YES.....we're tired of sitting idly by, while AMERICAN jobs are shipped
overseas at the expense of cheaper clothing at the local Walmart or
buying products from other countries simply because they have fewer regulations and pay lower wages. ALL THE WHILE....it's perfectly
fine to stomp all over the rights of the Citizens and use OUR Social
'safety nets' in favor of someone who comes here knowingly breaking our
laws and gaming the system. Yes.....we're tired of our institutions and
government, treating those who come to our shores, break our laws, giving them rights they've never paid or worked for...over
those of hard working AMERICANS, and those who've served the country,.....particularly when our senior citizens or veterans now live in abject poverty and unable to obtain the necessary services THEY need. The sooner that Snowflakes, or those subscribing to Leftist
'group-think' ideology, or the John Lennon NEW WORLD ORDER, come to a realization that
FREEDOM ISN'T FREE and there is EVIL in the world,.... that this country is a
good and noble country with laws and borders, that WE THE PEOPLE have pledged our allegiance and sworn to uphold it's laws....... the sooner COGNITIVE, THINKING ADULTS will be able to restore this
country to something resembling America rather than some 3rd world
Socialist Republic.
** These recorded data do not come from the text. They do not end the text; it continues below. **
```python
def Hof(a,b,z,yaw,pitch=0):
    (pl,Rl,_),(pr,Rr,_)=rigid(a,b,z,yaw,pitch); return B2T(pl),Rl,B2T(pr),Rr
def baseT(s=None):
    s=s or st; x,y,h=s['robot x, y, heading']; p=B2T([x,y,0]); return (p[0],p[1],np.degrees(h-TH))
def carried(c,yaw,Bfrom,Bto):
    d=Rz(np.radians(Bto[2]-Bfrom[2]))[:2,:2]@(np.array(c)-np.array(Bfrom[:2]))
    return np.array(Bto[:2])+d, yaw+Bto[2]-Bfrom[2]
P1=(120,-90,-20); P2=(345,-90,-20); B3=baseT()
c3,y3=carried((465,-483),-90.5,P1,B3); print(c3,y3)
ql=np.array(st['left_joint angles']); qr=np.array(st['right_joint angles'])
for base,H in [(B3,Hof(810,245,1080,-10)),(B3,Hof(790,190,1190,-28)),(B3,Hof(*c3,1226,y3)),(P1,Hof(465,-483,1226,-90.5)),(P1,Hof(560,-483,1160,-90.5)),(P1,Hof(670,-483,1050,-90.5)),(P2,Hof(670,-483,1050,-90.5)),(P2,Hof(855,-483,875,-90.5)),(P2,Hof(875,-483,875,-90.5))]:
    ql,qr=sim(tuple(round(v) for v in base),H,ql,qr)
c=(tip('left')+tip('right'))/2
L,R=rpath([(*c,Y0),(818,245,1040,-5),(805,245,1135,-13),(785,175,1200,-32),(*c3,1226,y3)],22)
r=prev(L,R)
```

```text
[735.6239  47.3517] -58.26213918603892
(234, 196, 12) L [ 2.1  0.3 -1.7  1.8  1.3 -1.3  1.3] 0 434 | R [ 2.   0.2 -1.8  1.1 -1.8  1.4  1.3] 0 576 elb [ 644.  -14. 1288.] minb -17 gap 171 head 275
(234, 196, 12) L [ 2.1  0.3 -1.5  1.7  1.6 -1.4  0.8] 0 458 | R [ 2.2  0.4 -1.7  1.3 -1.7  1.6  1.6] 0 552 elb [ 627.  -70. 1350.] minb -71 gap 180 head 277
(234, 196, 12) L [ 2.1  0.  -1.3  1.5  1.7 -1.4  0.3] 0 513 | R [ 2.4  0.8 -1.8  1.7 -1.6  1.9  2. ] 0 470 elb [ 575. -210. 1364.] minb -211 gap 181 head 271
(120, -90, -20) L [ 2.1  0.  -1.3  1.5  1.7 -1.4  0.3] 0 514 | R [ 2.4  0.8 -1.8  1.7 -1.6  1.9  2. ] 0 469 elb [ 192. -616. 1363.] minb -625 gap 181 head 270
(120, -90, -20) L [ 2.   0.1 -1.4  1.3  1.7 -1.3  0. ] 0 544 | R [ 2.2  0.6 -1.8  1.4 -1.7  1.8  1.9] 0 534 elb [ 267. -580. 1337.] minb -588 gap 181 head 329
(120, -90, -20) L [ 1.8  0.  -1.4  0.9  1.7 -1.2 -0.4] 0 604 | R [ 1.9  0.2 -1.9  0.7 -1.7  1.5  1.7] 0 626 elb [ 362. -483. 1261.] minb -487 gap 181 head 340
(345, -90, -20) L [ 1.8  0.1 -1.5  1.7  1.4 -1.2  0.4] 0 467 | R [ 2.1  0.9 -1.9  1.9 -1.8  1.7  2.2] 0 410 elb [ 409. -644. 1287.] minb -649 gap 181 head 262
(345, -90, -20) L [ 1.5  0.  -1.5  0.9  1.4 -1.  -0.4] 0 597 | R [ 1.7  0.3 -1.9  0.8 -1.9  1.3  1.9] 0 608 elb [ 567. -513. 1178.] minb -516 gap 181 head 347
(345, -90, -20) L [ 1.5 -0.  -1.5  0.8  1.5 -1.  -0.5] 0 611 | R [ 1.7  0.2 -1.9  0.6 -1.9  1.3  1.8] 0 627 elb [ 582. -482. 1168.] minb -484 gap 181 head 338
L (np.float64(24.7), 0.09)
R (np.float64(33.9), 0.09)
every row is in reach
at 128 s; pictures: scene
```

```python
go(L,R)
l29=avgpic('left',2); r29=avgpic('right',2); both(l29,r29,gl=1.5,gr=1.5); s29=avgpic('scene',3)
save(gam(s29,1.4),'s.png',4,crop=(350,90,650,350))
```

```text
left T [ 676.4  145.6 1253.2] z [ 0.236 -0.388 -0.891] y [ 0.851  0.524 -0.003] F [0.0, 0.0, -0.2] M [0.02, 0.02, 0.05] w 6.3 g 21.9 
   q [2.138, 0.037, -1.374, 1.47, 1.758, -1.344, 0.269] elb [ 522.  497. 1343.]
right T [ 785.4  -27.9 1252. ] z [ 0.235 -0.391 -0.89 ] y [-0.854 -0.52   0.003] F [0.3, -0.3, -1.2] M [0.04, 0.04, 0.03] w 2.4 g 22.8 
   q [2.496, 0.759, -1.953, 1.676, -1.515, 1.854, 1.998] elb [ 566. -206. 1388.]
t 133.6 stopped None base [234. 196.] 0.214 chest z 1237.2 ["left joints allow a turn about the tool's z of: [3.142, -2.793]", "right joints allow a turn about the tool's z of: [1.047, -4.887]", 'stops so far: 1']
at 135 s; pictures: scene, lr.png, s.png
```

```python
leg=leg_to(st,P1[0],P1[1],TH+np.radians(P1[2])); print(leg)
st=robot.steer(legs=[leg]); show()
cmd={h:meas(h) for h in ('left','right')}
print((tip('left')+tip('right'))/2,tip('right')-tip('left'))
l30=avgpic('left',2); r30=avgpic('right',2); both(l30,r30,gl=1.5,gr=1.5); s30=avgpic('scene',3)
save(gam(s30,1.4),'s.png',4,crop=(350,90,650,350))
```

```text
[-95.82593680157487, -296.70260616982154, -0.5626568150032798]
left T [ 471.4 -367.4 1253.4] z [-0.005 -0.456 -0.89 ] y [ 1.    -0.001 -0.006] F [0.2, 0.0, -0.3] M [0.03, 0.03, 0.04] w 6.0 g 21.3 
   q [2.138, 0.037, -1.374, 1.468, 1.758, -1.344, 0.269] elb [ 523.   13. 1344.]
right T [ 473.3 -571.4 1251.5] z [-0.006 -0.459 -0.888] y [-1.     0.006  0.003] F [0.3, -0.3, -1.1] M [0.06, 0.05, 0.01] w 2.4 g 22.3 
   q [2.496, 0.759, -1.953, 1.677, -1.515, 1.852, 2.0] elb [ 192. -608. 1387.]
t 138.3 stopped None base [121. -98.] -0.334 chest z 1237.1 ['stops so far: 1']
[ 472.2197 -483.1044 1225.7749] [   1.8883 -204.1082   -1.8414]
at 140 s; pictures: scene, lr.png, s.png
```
AMERICA......LOVE IT OR
LEAVE IT.

Lately I feel like we're all trapped in an old episode of "The Twilight Zone" ("The Monsters Are Due on Mulberry Street" I think), where the true forces of evil (in that case creatures from outer space who want to take over the Earth but don't have much in the way of weapons) demonstrate how easy it is to get human neighbors to blame --and ultimately kill -- each other, ultimately destroying everyone in the town (and then this is replicated for every town on the planet).

I hope someday people will realize that it isn't republican versus democrat, man versues woman, or white versus non-white... it only seems this way because the true forces of evil conspire to make us think so.